En effet, pour le reste, le texte n'est pas encore parfait. En particulier, il faut souligner la différence entre le degré de précision et de détail qui entoure les prévisions sur le budget de l'Etat, soit plus de quarante pages du rapport, et celui apporté aux finances de la sécurité sociale, traitées en une quinzaine de pages seulement. Sans doute la brièveté du délai entre l'adoption de la révision constitutionnelle le 23 juillet et le dépôt du texte le 26 septembre peut-elle expliquer ces « péchés de jeunesse » ?

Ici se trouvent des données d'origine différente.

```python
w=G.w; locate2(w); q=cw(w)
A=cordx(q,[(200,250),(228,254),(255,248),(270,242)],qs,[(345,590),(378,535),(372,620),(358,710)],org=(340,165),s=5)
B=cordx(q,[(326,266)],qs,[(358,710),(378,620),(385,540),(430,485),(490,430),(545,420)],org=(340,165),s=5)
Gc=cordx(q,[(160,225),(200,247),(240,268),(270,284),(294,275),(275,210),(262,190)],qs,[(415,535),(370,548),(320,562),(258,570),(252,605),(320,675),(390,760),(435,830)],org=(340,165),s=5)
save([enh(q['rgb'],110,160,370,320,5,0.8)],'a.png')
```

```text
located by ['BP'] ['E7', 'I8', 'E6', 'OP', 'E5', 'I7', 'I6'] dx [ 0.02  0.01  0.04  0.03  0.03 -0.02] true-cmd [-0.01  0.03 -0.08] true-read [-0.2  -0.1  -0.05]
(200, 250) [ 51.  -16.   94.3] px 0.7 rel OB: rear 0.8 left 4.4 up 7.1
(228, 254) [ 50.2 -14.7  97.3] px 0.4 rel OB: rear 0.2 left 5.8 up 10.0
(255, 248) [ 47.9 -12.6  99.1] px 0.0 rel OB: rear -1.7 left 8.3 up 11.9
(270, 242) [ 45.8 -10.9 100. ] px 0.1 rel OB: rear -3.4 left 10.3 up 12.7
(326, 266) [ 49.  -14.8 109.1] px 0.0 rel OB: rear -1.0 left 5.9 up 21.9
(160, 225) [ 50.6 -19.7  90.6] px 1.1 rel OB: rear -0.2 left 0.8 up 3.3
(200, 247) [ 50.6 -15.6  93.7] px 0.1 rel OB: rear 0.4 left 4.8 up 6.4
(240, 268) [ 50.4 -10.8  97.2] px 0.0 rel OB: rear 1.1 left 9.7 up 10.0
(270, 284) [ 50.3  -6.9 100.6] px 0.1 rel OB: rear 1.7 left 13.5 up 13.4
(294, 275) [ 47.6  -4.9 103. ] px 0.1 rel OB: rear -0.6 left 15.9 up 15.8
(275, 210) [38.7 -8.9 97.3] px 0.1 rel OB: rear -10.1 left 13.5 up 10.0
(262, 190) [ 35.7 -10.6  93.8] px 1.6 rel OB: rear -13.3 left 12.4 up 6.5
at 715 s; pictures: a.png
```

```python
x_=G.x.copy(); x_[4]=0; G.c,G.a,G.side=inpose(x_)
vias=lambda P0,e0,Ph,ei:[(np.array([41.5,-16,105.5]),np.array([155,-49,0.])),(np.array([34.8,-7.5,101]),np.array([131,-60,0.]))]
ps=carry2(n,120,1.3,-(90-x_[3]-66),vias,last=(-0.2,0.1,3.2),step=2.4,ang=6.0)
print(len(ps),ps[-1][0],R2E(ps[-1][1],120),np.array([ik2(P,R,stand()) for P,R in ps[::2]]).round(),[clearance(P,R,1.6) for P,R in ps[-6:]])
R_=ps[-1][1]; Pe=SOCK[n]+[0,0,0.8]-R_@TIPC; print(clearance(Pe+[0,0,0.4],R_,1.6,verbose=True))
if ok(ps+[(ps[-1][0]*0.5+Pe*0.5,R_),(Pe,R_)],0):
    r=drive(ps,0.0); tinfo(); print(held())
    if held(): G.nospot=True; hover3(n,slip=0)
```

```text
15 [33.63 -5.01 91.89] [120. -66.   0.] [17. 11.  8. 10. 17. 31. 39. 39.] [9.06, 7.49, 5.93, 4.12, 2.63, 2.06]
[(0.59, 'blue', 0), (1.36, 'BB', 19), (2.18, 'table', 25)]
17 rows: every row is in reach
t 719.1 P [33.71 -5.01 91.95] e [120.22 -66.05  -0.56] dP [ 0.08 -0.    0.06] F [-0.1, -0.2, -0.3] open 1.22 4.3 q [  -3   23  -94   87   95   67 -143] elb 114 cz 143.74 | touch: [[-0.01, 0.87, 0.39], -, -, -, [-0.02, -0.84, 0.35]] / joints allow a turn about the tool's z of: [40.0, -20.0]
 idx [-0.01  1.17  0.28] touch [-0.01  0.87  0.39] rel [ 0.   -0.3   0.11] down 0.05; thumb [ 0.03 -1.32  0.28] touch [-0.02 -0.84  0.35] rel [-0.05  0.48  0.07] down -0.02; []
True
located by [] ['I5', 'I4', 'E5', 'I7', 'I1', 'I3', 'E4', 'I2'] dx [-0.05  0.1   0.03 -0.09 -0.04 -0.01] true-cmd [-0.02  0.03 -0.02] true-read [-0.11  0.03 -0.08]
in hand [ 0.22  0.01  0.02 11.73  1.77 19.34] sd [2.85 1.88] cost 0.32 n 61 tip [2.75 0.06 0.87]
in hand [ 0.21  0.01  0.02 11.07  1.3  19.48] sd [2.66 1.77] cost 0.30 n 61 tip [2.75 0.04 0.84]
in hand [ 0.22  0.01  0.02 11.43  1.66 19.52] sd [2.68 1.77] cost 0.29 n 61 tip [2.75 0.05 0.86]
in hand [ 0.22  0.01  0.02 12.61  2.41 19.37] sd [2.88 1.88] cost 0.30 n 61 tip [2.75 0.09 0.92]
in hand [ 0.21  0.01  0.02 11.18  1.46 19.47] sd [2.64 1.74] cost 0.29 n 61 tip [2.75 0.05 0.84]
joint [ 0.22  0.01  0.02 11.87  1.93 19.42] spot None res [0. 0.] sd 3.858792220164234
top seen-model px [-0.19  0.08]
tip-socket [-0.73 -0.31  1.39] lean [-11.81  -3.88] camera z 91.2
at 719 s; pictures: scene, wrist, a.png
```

En conclusion, M. Alain Vasselle, rapporteur pour avis, a suggéré de donner un avis favorable à l'adoption du projet de loi de programmation, sous réserve de demander au Gouvernement qu'il s'engage à mieux étayer les projections relatives aux finances sociales dans la prochaine loi de programmation, à réfléchir à l'utilité de fixer un objectif de progression des dépenses de vieillesse et à redéposer un projet de loi de programmation si les hypothèses macroéconomiques sur lesquelles le texte actuel est construit devaient être sensiblement corrigées.